Sentenza 9 dicembre 2008
Massime • 1
Ai fini della revoca dell'indulto, conseguente, a norma dell'art. 4 d.P.R. 22 dicembre 1990 n. 394, alla commissione di un delitto non colposo nel quinquennio successivo alla data di entrata in vigore del citato decreto, è sufficiente che il reato che vi dà causa sia stato commesso entro detto termine, non richiedendosi anche che, prima della sua scadenza, sia divenuta irrevocabile la relativa sentenza di condanna.
Commentari • 0
Sul provvedimento
| Citazione : | Cass. pen., sez. I, sentenza 09/12/2008, n. 1848 |
|---|---|
| Giurisdizione : | Corte di Cassazione |
| Numero : | 1848 |
| Data del deposito : | 9 dicembre 2008 |
Testo completo
Composta dagli Ill.mi Sigg.ri Magistrati: Camera di consiglio
Dott. FAZZIOLI Edoardo - Presidente - del 09/12/2008
Dott. VECCHIO Massimo - Consigliere - SENTENZA
Dott. BONITO Francesco M. S. - Consigliere - N. 3496
Dott. CASSANO Margherita - Consigliere - REGISTRO GENERALE
Dott. PIRACCINI Paola - Consigliere - N. 029157/2008
ha pronunciato la seguente:
SENTENZA/ORDINANZA
sul ricorso proposto da:
PROCURATORE GENERALE DELLA REPUBBLICA PRESSO CORTE D'APPELLO di SALERNO;
nei confronti di:
1) NO IT, N. IL 10/11/1947;
avverso ORDINANZA del 04/07/2008 CORTE APPELLO di SALERNO;
sentita la relazione fatta dal Consigliere Dott. CASSANO MARGHERITA;
lette le conclusioni del P.G. Dott. CEDRANGOLO OSCAR che ha chiesto l'annullamento con rinvio dell'ordinanza impugnata. RITENUTO IN FATTO
1. Il 4 luglio 2008 la Corte d'appello di Salerno, in funzione di Giudice dell'esecuzione, respingeva l'opposizione proposta, ai sensi dell'art. 667 c.p.p., comma 4, dal locale Procuratore generale avverso l'ordinanza emessa il 27 marzo 2008 dalla medesima Corte che aveva dichiarato condonata nei confronti di NO NI, condannato alla pena complessiva di venticinque anni di reclusione, la pena complessiva di cinque anni di reclusione, oggetto del provvedimento di cumulo in data 11 maggio 2005, ai sensi del D.P.R. n. 394 del 1990, e della L. n. 241 del 2006.
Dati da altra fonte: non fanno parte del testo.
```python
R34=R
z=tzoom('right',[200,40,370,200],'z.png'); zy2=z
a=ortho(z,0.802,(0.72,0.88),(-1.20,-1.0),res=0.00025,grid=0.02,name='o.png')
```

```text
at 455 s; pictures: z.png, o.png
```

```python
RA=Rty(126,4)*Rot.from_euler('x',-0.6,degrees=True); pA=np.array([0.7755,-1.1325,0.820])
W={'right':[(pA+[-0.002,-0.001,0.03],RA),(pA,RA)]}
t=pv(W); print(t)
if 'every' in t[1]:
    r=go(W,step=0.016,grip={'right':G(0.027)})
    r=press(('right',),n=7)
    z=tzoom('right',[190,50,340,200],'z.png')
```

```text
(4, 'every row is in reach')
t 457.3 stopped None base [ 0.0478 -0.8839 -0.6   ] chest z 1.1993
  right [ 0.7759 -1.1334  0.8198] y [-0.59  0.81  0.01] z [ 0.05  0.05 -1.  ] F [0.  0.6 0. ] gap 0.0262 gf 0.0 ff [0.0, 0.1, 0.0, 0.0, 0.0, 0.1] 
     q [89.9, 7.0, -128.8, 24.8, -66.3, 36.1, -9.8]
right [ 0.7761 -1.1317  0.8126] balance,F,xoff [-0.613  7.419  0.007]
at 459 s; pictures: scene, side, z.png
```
Il Giudice dell'esecuzione osservava che le argomentazioni sviluppate dal P.G. ricorrente circa la data di cessazione della permanenza (7 giugno 1996) del delitto di associazione per delinquere di stampo mafioso, oggetto della sentenza della Corte in data 22 gennaio 2001, a sua volta oggetto del provvedimento di cumulo, non erano pertinenti rispetto alla concreta fattispecie sottoposta la suo esame. L'indulto era stato, infatti, espressamente concesso con riferimento ai diversi reati previsti dagli artt. 605, 575 e 5775 c.p., commessi in Pontecagnano il 13 dicembre 1987 e giudicati con sentenza della Corte d'assise di Salerno del 9 febbraio 1999, ricompresa a sua volta nel provvedimento di unificazione di pene concorrenti dell'11 maggio 2005.
2. Avverso il citato provvedimento ha proposto ricorso per cassazione il Procuratore generale presso la Corte d'appello di Salerno, il quale lamenta violazione di legge, in quanto la condanna per un delitto non colposo commesso nei cinque anni successivi all'emanazione del decreto di clemenza di cui al D.P.R. n. 394 del 1990, comportava, in considerazione della pena inflitta, la revoca o,
a maggior ragione, l'inapplicabilità dell'indulto. OSSERVA IN DIRITTO
Il ricorso del Procuratore generale è fondato.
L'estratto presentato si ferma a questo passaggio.